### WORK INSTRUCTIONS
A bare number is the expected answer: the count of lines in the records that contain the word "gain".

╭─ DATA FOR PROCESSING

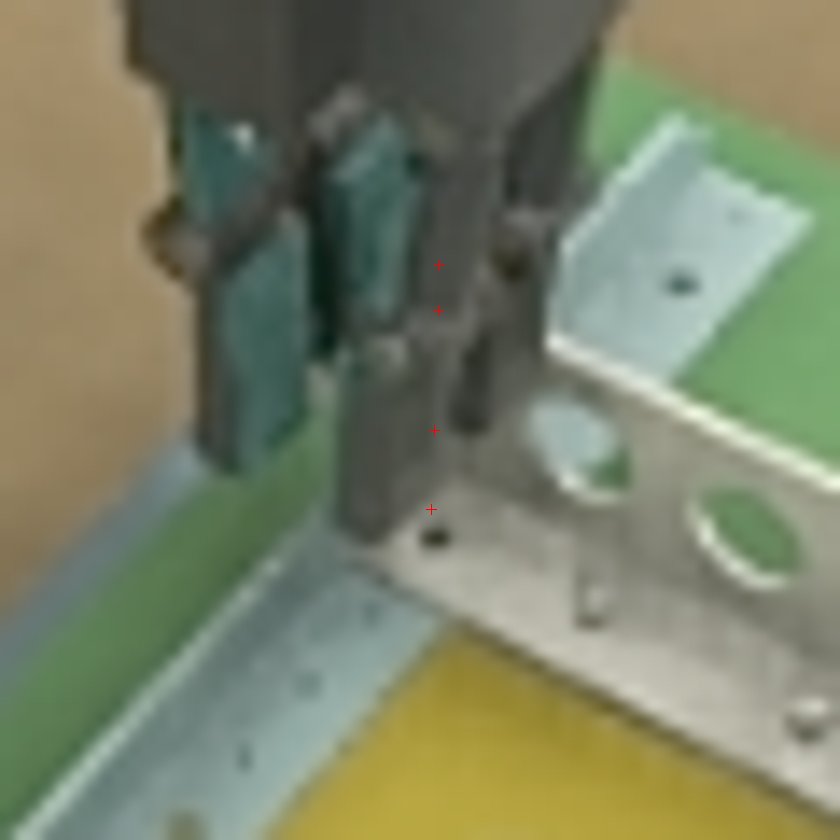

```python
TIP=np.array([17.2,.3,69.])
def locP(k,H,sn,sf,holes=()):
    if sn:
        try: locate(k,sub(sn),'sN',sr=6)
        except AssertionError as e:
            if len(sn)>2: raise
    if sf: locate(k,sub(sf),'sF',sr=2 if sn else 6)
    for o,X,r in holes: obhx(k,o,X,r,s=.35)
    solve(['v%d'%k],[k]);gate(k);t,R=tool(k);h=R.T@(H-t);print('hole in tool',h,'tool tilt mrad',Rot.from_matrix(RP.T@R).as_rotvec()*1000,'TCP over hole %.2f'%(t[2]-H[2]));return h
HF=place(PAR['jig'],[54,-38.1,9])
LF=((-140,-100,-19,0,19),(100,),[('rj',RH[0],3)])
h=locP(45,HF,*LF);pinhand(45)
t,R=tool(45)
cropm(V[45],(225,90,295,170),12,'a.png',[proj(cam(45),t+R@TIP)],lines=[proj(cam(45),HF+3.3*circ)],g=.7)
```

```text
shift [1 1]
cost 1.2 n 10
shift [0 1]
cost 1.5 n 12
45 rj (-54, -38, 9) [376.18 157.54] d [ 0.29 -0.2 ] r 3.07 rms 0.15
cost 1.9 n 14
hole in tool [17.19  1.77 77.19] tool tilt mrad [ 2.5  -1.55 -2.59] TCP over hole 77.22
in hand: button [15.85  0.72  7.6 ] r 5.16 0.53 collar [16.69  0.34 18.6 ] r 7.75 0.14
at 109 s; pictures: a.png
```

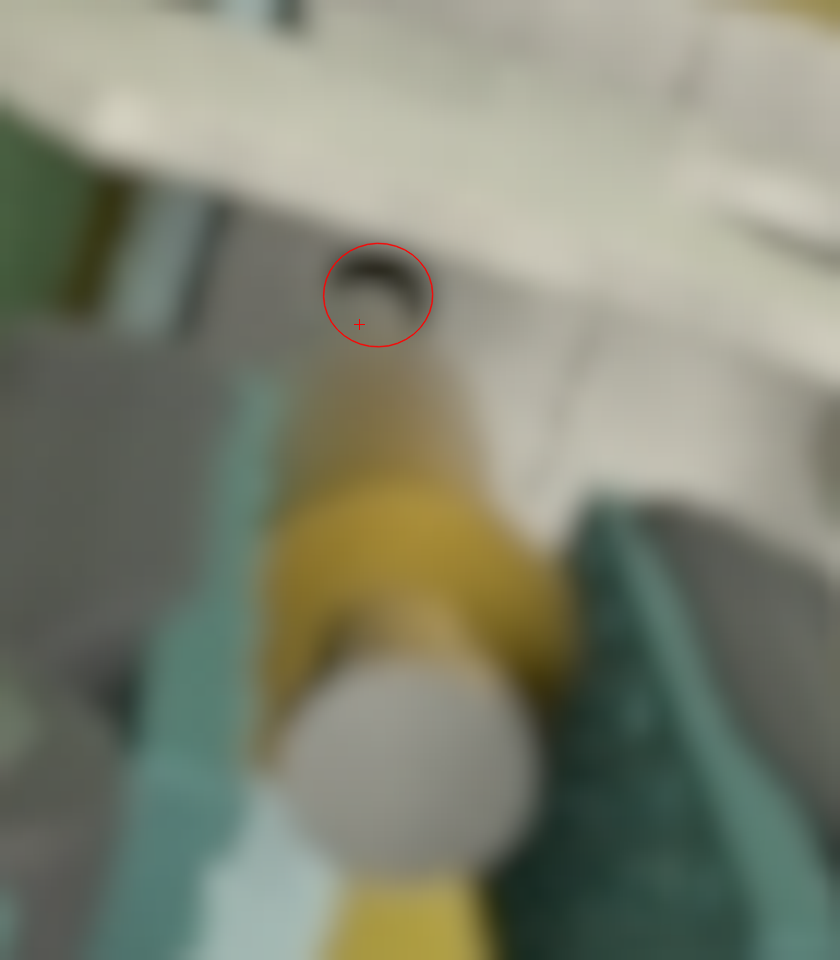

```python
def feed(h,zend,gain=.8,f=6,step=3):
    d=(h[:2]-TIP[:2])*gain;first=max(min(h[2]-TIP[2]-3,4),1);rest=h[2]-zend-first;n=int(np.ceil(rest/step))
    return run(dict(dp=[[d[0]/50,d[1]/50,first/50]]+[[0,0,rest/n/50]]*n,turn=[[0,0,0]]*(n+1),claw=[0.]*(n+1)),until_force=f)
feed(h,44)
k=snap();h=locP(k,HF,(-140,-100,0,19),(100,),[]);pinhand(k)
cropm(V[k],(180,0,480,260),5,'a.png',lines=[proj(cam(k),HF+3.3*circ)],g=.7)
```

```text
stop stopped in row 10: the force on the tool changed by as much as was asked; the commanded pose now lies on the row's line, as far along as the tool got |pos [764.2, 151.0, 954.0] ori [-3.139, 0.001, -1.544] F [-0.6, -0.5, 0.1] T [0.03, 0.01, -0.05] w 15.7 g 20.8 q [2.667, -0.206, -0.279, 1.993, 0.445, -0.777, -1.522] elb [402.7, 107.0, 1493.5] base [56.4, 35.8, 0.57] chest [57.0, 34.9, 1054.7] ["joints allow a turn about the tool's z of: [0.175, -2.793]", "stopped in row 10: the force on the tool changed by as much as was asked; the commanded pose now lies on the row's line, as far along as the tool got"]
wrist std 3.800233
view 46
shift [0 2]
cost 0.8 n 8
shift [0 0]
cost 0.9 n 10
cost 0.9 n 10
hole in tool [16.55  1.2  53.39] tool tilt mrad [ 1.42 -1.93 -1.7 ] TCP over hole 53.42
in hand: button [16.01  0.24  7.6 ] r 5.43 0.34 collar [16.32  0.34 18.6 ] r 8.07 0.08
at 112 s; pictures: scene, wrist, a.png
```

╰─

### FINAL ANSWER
2